Filed in archive Accounting by leon on March 16, 2010
Will Ernst & Young get the Andersen treatment?



First there was Andersen, now it's Ernst & Young. The Enronisation of Lehman Brothers continues with the New York Times reporting that Lehman Brothers' auditors Ernst & Young could face legal action over their collusion in the collapse of the financial services firm.

As I reported here last week, Ernst & Young signed off on those accounting tricks that allowed Lehman Brothers to hide toxic assets and make its debt levels look better than what they actually were. A report from the court-appointed examiner finds there is sufficient evidence to bring claims of malpractice against E&Y.

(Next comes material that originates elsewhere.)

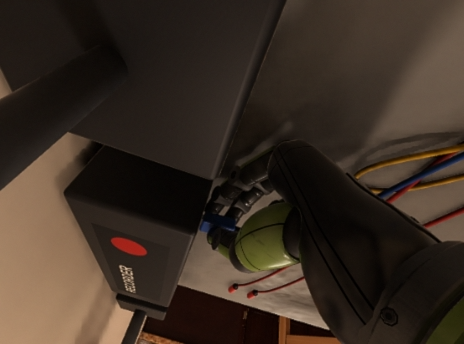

The audit model needs to be overhauled. As accounting critic Prem Sikka warned two years ago, the way things are run will inevitably result in malpractice.

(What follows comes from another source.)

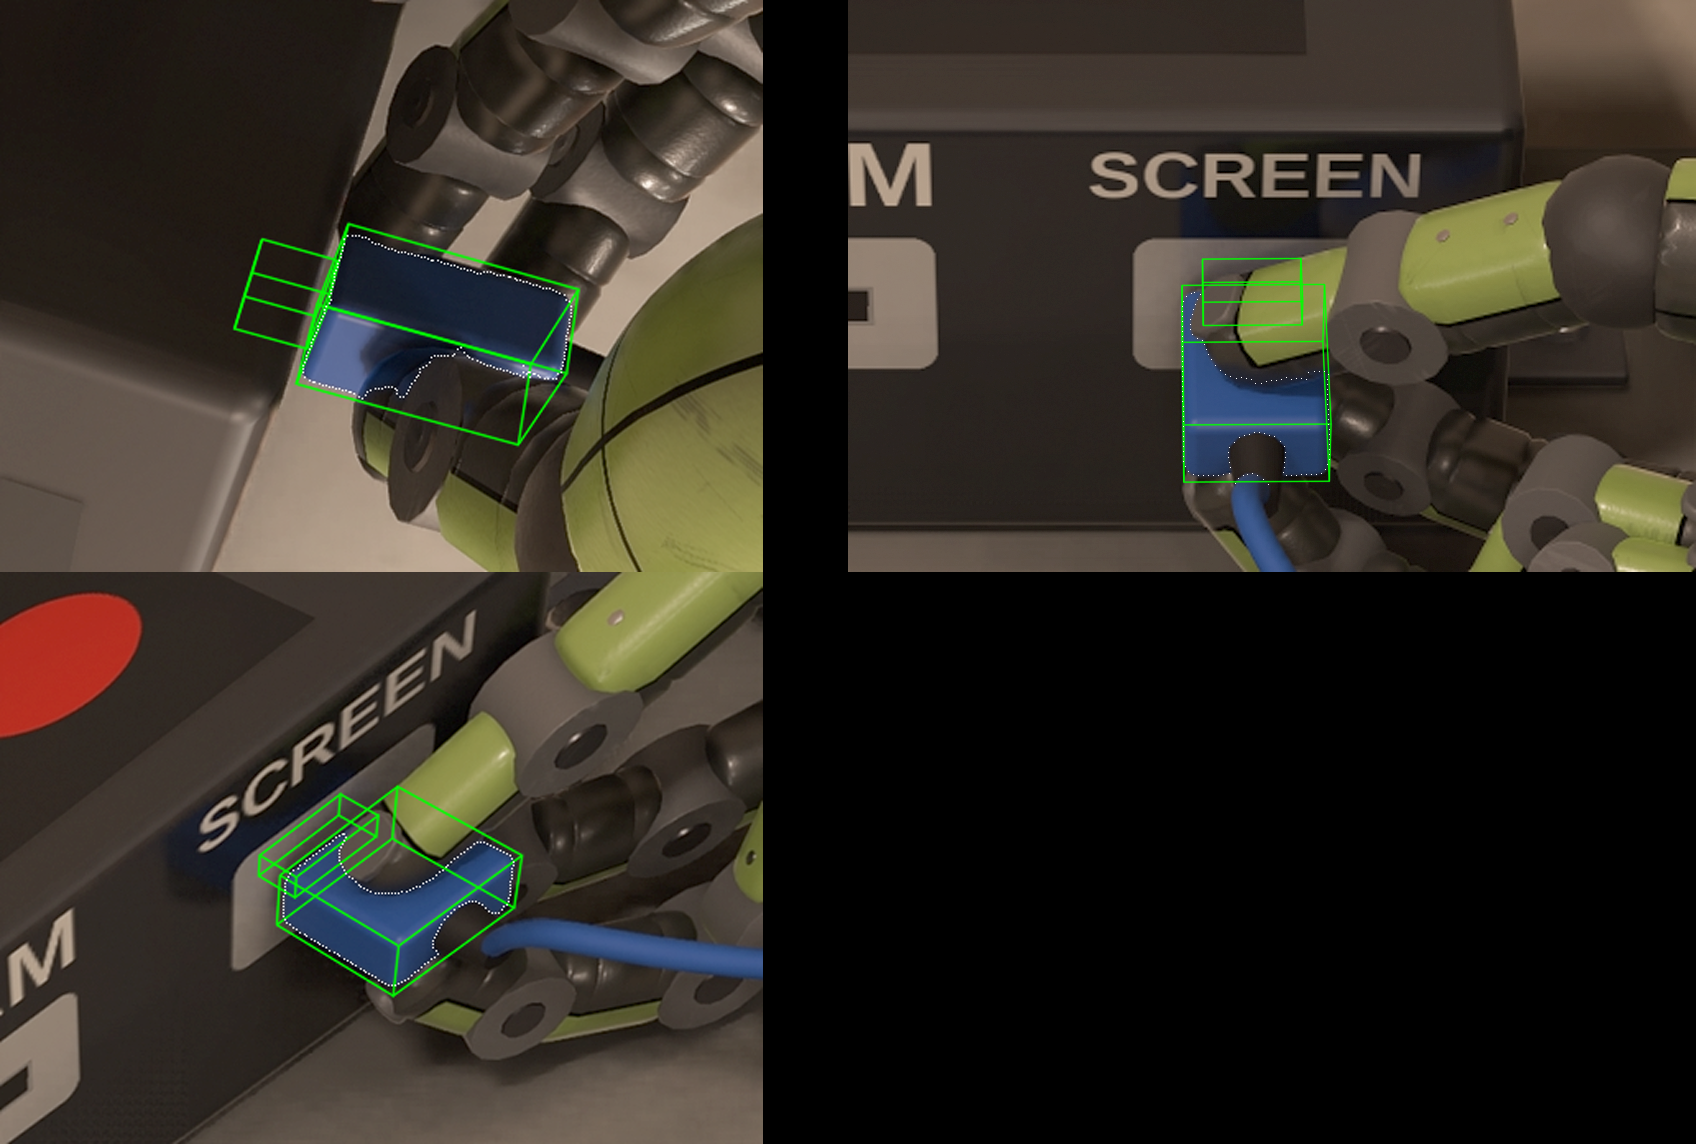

Sikka writes: "Time and time again it has been shown that the basic audit model is faulty. Private sector auditors cannot be independent of the companies that they audit. This fundamental faultline has not been addressed by the post Enron reforms. In addition, the ex-post financial audits are too late and cannot alert financial regulators of problems."

Sikka says audits of major companies, particularly banks and financial institutions, are carried out directly by the regulators.

But given the performance of the Securities and Exchange Commission, you would have to wonder whether regulators have the expertise. Perhaps it's time for governments to start looking at this. Because it will happen again.